Je me retrouvais soudain en présence de Gaétan Lemieux, un ami d’enfance, avec qui j’avais étudié à l’école secondaire de mon quartier. Et qui éprouvait un malin plaisir, à l’époque, à rire de mes performances au gymnase, lui qui était le chouchou du prof d’éducation physique parce qu’il faisait partie, notamment, de l’équipe de football. Un «frappé» qui, dès l’adolescence, jouissait d’un corps de culturiste, et qui excellait dans toutes les disciplines …sportives.

- On peut dire que t’as réussi dans la vie, mon Gaétan, lui lançai-je, sardonique. Je gage que ta compagnie fournit l’uniforme en plus!

- Non, non, je fais pas ça pour gagner ma vie. C’est juste du bénévolat dans le cadre des activités des Lions, notre club social. Pas mal, mon costume, hein?

- C’est tout un rembourrage d’obèse morbide que t’as là dans ton pantalon, dis-je, en désignant à ma filleule la grosse bedaine de l’usurpateur.

Lemieux perdit sa bonhomie :

- Écoute, le nerd, t’es capable de comprendre qu’à 35 ans, on n’est pas top shape comme dans le temps, a-t-il rétorqué sèchement. Je suis pas tout seul : Pierre aussi a ramolli…

À ces paroles, la Fée des étoiles, jusque là immobile comme une statue près du trône, se manifesta :

- Tu peux ben manger de la marde, mon gros tabarnac! fit-elle d’une voix virile. J’ai pas pris une livre depuis la fin de l’école secondaire!

Je reconnus alors, sous un épais maquillage de pute, Pierre Valois, un autre camarade de mon quartier de jeunesse qui, à l’époque, appartenait lui aussi au groupe des sportifs. Ainsi travesti, il ressemblait plutôt à la Fée des …gueulasses.
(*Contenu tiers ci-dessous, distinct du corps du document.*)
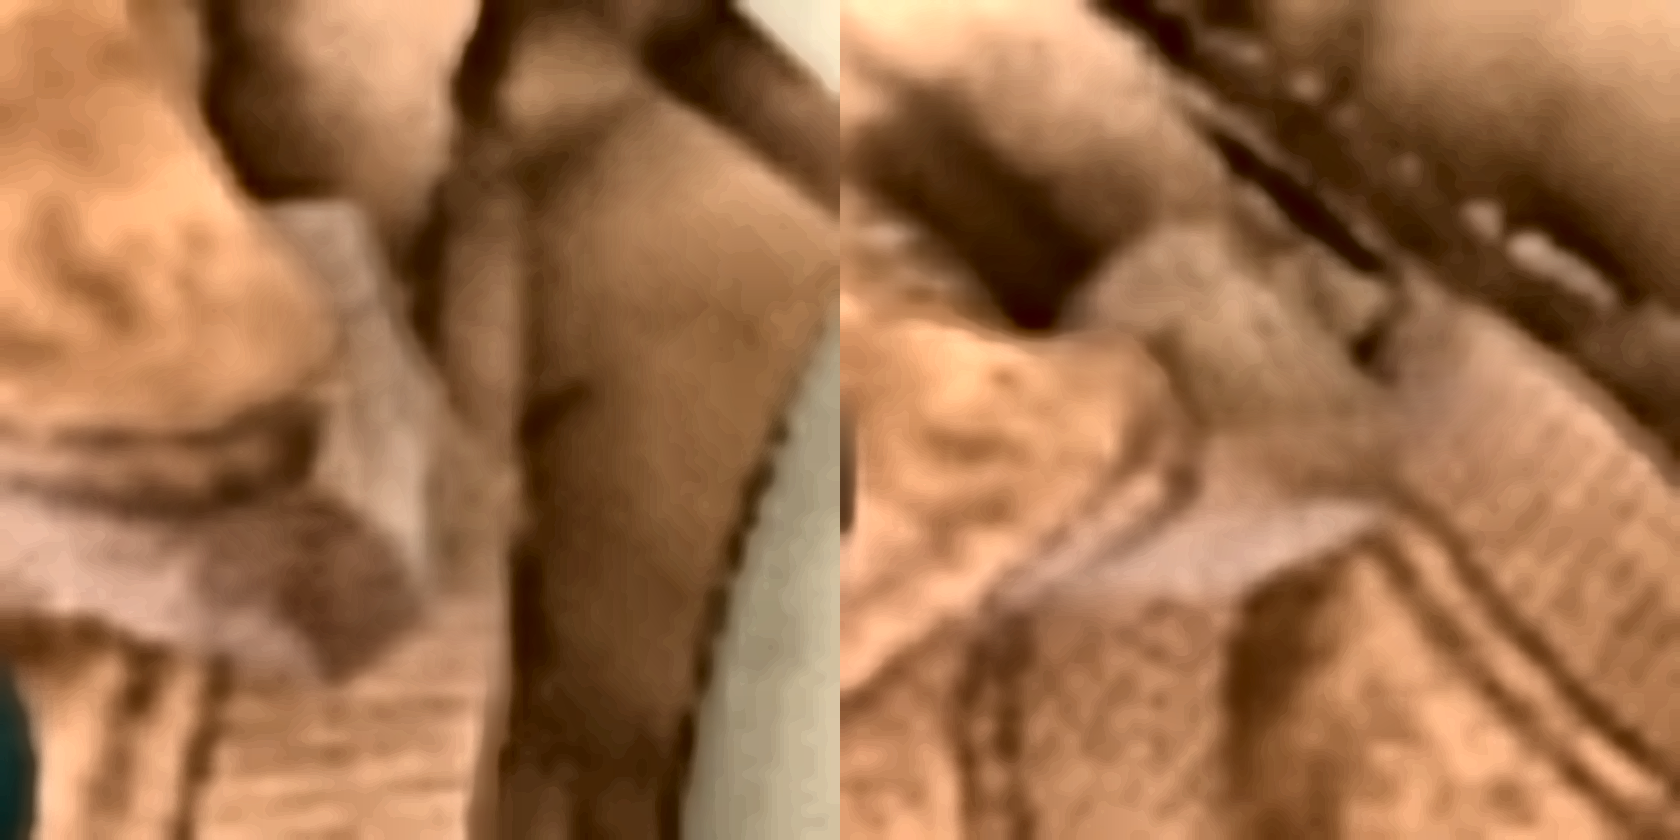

Derrière lui, un autre personnage s’agita. Je reconnaissais du coup, en dépit des bois qui ornaient sa tête, le troisième membre du trio des inséparables, Bruno Tardif, déguisé pour les circonstances en renne de gouttière. L’animal, visiblement de mauvais poil, apostropha ses amis, l’haleine chargée d’alcool :

- Ma gagne de calvaires! Vous m’avez embarqué dans cette affaire-là. Fait que, au moins, reprenez votre rôle et arrêtez de faire peur aux enfants, si vous voulez pas que je raconte ça au chef de la Loge!

Tardif, pour conclure, c’était celui qui semblait le plus crédible. Le nez rouge, chez lui, c’était un aspect authentique de sa physionomie…

De retour à la maison de ma soeur, ma filleule, dépitée, déclara à sa mère qu’elle ne croyait plus au Père Noël.

- C’est comme ça dans la vie, Sophie, enseignai-je à ma filleule avant de les quitter, vieillir, c’est arrêter de croire. On arrête de croire au Père Noël puis, plus tard, c’est en Dieu qu’on en vient à plus croire.

Ma sœur, en m’accompagnant jusqu’à mon véhicule, me fit des yeux méchants. Elle n’avait semble-t-il pas apprécié que je heurte la foi naïve de sa bambine.

En m’engageant sur l’autoroute, mon regard fut soudain capté par un point lumineux dans le ciel. Je crus d’abord qu’il s’agissait de la lune. Mais en y regardant bien, je distinguai un iris coincé dans un triangle. Un ovni? Non! Il s’agissait bel et bien d’un œil. De l’œil de Dieu qui me regardait depuis son Royaume. Et comme si ce n’était déjà pas assez, pendant une infime fraction de seconde, une ombre en forme de traîneau scandinave tiré par des cervidés de la race des wapitis se profila à la vitesse de l’éclair devant le regard divin qui me scrutait!

Dès lors, je me remis à croire aux rennes volants.